Per Se does not have a traditional bar, but the salon operates as a walk-in alternative to the main dining room. The salon has its own à la carte menu, accepts walk-ins, and lets you experience the kitchen without a reservation or a four-hour commitment. It is the practical route in if you cannot secure a main dining room table.
The closest comparison for French technique at the same price tier is Le Bernardin , three Michelin stars, more focused on seafood, and somewhat easier to book. Atomix offers comparable tasting-menu precision in a modern Korean format at a lower price point. Eleven Madison Park is the plant-based alternative at the same formality level. Jungsik New York is a two-star option that is meaningfully easier to book. For the most expensive seat in New York, Masa exceeds Per Se on price but narrows to a sushi-only format.
| Venue | Price | Booking Difficulty | Value |
|---|---|---|---|
| Per Se | $$$$ | Near Impossible | — |
| Le Bernardin | $$$$ | Unknown | — |
| Atomix | $$$$ | Unknown | — |
| Eleven Madison Park | $$$$ | Unknown | — |
| Masa | $$$$ | Unknown | — |
| Jungsik New York | $$$$ | Unknown | — |
How Per Se stacks up against the competition.

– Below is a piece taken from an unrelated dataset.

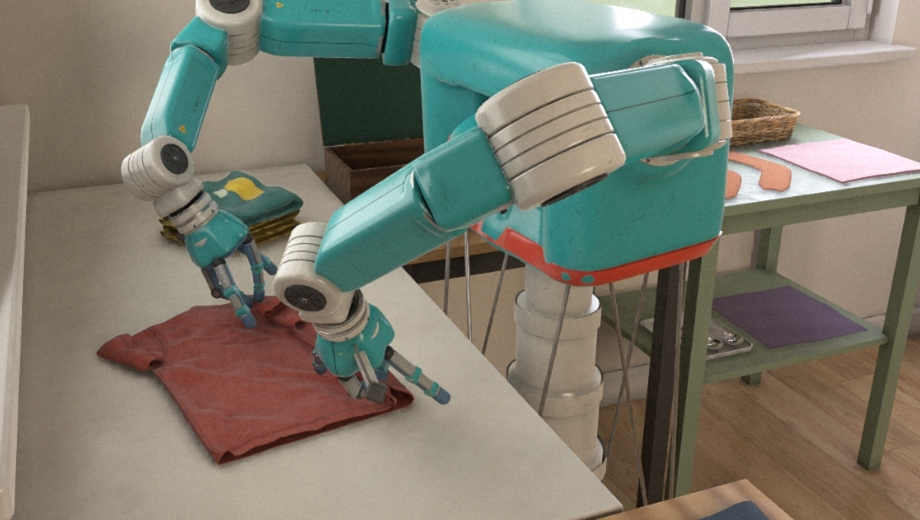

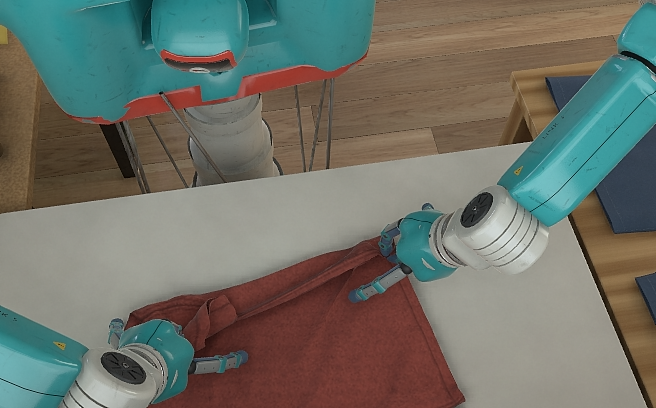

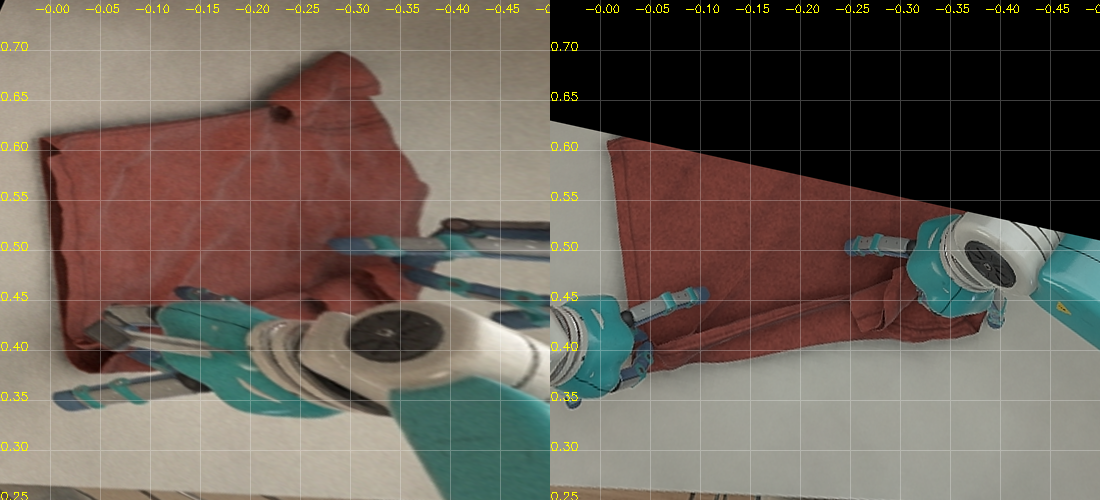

Book exactly one month in advance — reservations open on a rolling 30-day window via Tock or the reservation line. Availability moves fast, so log in the moment the date opens. If you miss the window, check for cancellations closer in. The salon accepts walk-ins and is a genuine fallback if the main dining room is full.

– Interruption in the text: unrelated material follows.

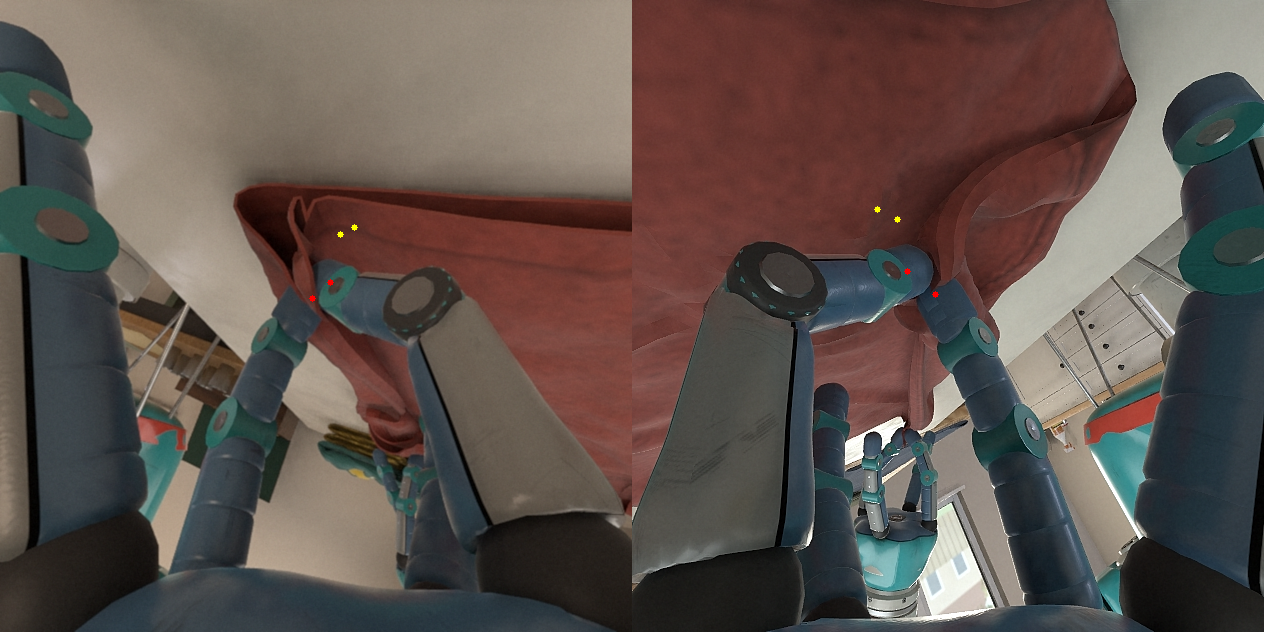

Yes, and it is specifically designed for that use case. The 16-table dining room, four-hour nine-course format, and Central Park views all orient the experience toward milestone dinners rather than casual nights out. AAA 5 Diamond and 3 Michelin Stars (2024) mean the room and the service are calibrated to match the occasion. Dress accordingly — this is not a come-as-you-are room.

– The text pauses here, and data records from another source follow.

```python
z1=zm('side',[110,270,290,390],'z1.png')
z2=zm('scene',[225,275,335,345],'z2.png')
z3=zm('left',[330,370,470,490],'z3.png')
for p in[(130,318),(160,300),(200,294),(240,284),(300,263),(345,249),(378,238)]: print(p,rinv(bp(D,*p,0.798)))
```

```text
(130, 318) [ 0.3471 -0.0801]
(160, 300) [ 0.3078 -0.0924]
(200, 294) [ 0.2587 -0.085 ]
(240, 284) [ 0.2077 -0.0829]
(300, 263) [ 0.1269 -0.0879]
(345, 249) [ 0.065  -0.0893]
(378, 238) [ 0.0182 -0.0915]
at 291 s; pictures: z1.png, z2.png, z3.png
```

At $425 per person (service included, wine and tax extra), Per Se is worth it if a four-hour, nine-course tasting is the format you want. Both the chef's menu and the vegetable tasting change daily, and signature dishes like 'Oysters and Pearls' with Island Creek oysters and Regiis Ova caviar recur reliably. If you want comparable French precision at a lower price point, Jungsik New York runs shorter and cheaper. If the format or the price gives you pause, it probably is not the right booking.
Per Se has a salon, not a bar, and it operates as a walk-in space with à la carte ordering. It is a legitimate way to experience the kitchen without the $425 commitment or the advance reservation. There is seating facing Central Park South, and the à la carte menu draws from the same kitchen.
Eleven Madison Park is the closest structural comparison — three Michelin stars, plant-forward tasting menu, similar price tier. Masa runs higher (the most expensive tasting menu in the city) and focuses on Japanese omakase rather than French technique. Atomix is a strong alternative if you want a two-Michelin-star tasting at a lower price with Korean-inflected modernist cooking. Le Bernardin is the call if you want rigorous French technique built around seafood without the four-hour commitment. Jungsik New York sits below Per Se on price and formality while still delivering serious tasting-menu cooking.